In this case, a succinylcholine infusion was planned to ensure continuous paralysis during the procedure after the initial intubating dose. Fortunately, the nasal airway was retrieved quickly, using only the paralysis resulting from the initial dose. However, the advantage of succinylcholine via infusion or bolus dose in this case is the same: rapid paralysis necessary to ensure safe passage of the rigid scope along with quick recovery with no muscle weakness postoperatively, with the possibility of returning the patient to spontaneous ventilation very quickly. Depolarizing blockade, or phase I block, presents with no fade to TOF nerve stimulation.
One complication associated with succinylcholine is the unpredictable occurrence of phase II block, characterized by fade to TOF, a gradual diminution of evoked response during prolonged or repeated nerve stimulation.5 Phase II block is defined as a 50% reduction of the fourth TOF response.6,7 The likelihood of this type of blockade grows along with increasing total dose; thus, the risk increases with the length of the procedure.
In this case, the bolus dose was sufficient. However, a short infusion of succinylcholine would have provided good operating conditions with little risk for phase II block given the short duration of the procedure. Regardless, the use of succinylcholine provided the best chance to return the patient to spontaneous ventilation if controlled ventilation became impossible.
A review of the literature reveals a few cases of NPA aspiration.8-10 In this case, the diagnosis was confounded by the presence of multiple, much more likely etiologies of respiratory failure. The known history of laryngeal cancer coupled with morbid obesity masked this very unusual cause of tracheal obstruction.

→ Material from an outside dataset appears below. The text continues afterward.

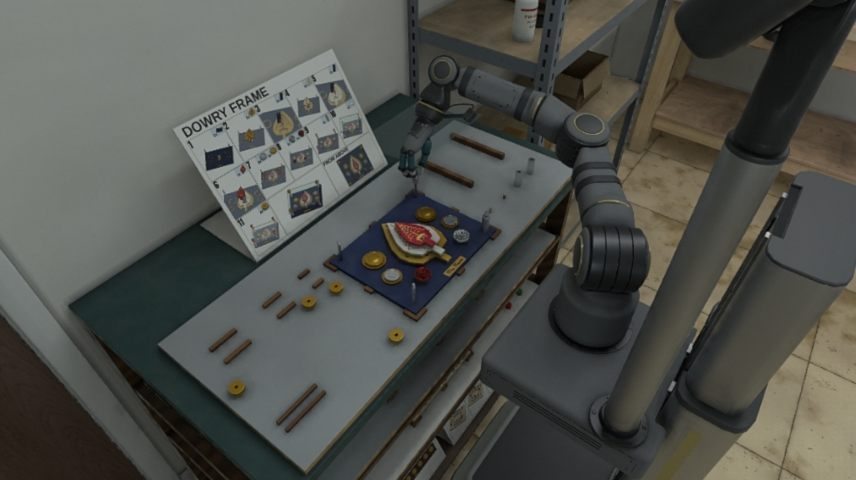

Caution should be exercised whenever an NPA is placed to prevent its distal migration. Several strategies have been described, including the use of an endotracheal tube connector fitted snugly into the flared proximal end of the nasal airway, which is then further secured with tape to the external nose, just as with a nasal endotracheal tube. This particular approach allows suctioning via the nasal airway, which is impeded by other techniques, such as the placement of a safety pin through the flange.11
One other potential consideration is whether dilation from a previously placed nasotracheal tube may expand the size of the nasal passage, thus making aspiration more likely if the NPA is subsequently placed in the same side.12 This case should promote careful attention to ensure appropriate NPA sizing and securement, as well as careful documentation of placement so that prompt recognition of aspiration may occur.